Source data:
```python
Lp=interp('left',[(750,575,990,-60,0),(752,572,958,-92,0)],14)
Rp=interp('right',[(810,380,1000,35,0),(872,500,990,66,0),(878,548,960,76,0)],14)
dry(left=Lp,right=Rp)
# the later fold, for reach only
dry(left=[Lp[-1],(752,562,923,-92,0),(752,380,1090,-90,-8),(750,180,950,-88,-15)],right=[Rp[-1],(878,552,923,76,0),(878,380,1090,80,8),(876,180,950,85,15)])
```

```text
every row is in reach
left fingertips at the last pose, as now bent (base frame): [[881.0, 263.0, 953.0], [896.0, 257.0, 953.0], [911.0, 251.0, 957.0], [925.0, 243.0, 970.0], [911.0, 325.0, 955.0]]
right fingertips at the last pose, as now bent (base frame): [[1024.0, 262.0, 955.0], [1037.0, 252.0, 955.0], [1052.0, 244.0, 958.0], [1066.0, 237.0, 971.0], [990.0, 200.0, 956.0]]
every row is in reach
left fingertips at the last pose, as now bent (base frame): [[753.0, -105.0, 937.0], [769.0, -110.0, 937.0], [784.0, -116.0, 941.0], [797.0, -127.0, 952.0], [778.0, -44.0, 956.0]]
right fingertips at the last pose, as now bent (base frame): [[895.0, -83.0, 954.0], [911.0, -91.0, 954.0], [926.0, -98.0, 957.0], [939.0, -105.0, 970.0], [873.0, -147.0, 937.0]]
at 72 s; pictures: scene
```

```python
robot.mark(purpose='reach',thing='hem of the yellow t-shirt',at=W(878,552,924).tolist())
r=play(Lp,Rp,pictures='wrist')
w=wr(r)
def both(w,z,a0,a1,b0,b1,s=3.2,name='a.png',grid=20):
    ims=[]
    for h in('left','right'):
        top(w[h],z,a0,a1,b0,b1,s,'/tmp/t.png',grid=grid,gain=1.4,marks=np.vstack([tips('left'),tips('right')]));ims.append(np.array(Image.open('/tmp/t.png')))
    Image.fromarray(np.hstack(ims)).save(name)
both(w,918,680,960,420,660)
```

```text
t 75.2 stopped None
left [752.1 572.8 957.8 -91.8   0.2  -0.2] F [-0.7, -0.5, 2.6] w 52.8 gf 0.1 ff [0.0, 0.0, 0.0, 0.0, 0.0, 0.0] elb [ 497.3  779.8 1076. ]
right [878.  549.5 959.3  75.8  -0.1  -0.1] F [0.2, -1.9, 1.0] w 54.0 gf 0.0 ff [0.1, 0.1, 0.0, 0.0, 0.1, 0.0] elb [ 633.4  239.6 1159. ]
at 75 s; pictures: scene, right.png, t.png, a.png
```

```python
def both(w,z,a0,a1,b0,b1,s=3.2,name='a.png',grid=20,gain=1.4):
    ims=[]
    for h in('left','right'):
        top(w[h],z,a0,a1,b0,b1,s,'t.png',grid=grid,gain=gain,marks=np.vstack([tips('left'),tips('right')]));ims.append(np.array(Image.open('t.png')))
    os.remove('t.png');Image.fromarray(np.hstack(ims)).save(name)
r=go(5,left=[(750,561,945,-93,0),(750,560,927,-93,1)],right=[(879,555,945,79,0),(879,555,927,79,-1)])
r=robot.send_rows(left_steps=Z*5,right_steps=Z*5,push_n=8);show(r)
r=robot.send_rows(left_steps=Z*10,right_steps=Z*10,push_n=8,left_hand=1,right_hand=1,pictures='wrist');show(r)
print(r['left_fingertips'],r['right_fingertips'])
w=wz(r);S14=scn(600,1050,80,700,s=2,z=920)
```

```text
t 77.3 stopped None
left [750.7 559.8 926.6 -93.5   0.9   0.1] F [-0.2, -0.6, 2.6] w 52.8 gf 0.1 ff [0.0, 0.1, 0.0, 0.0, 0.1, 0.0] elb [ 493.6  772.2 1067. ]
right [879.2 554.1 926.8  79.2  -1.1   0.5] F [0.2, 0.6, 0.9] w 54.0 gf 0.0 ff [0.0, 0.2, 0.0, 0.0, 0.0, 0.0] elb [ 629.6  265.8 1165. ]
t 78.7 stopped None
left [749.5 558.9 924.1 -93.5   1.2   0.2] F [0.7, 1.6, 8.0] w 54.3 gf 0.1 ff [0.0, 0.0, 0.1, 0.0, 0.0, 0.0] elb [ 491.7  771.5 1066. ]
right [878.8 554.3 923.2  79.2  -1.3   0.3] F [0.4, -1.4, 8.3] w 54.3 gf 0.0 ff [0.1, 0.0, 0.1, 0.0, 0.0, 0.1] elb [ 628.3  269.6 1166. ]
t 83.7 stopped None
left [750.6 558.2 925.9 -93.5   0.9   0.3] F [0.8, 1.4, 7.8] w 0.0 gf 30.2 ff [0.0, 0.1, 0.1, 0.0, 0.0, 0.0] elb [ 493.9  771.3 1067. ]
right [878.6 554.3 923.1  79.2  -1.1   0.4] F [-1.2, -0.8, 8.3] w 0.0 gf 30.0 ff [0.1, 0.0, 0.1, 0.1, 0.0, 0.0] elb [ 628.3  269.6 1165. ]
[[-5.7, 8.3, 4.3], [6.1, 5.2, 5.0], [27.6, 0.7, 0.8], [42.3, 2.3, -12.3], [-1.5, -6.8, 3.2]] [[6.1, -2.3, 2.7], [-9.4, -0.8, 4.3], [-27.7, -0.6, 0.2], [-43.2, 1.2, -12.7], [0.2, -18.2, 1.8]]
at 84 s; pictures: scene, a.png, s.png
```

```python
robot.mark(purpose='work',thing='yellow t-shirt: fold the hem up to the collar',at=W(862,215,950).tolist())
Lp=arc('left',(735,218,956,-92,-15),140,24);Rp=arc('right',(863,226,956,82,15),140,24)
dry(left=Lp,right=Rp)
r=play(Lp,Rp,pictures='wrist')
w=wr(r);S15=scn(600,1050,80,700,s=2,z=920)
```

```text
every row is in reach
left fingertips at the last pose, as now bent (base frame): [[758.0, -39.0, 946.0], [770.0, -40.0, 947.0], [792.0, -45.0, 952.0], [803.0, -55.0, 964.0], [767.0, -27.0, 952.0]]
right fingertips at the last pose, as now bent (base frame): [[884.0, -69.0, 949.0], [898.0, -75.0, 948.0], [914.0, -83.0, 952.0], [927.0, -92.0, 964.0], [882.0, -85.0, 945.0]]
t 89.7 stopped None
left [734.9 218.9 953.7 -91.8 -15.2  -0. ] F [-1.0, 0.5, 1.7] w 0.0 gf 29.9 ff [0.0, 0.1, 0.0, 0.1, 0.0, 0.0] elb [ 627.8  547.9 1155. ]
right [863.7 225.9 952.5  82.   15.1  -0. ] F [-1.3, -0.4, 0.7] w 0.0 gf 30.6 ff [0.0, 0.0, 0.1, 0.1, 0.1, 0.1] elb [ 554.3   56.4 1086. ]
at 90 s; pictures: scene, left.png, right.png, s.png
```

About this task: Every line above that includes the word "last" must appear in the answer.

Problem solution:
left fingertips at the last pose, as now bent (base frame): [[881.0, 263.0, 953.0], [896.0, 257.0, 953.0], [911.0, 251.0, 957.0], [925.0, 243.0, 970.0], [911.0, 325.0, 955.0]]
right fingertips at the last pose, as now bent (base frame): [[1024.0, 262.0, 955.0], [1037.0, 252.0, 955.0], [1052.0, 244.0, 958.0], [1066.0, 237.0, 971.0], [990.0, 200.0, 956.0]]
left fingertips at the last pose, as now bent (base frame): [[753.0, -105.0, 937.0], [769.0, -110.0, 937.0], [784.0, -116.0, 941.0], [797.0, -127.0, 952.0], [778.0, -44.0, 956.0]]
right fingertips at the last pose, as now bent (base frame): [[895.0, -83.0, 954.0], [911.0, -91.0, 954.0], [926.0, -98.0, 957.0], [939.0, -105.0, 970.0], [873.0, -147.0, 937.0]]
left fingertips at the last pose, as now bent (base frame): [[758.0, -39.0, 946.0], [770.0, -40.0, 947.0], [792.0, -45.0, 952.0], [803.0, -55.0, 964.0], [767.0, -27.0, 952.0]]
right fingertips at the last pose, as now bent (base frame): [[884.0, -69.0, 949.0], [898.0, -75.0, 948.0], [914.0, -83.0, 952.0], [927.0, -92.0, 964.0], [882.0, -85.0, 945.0]]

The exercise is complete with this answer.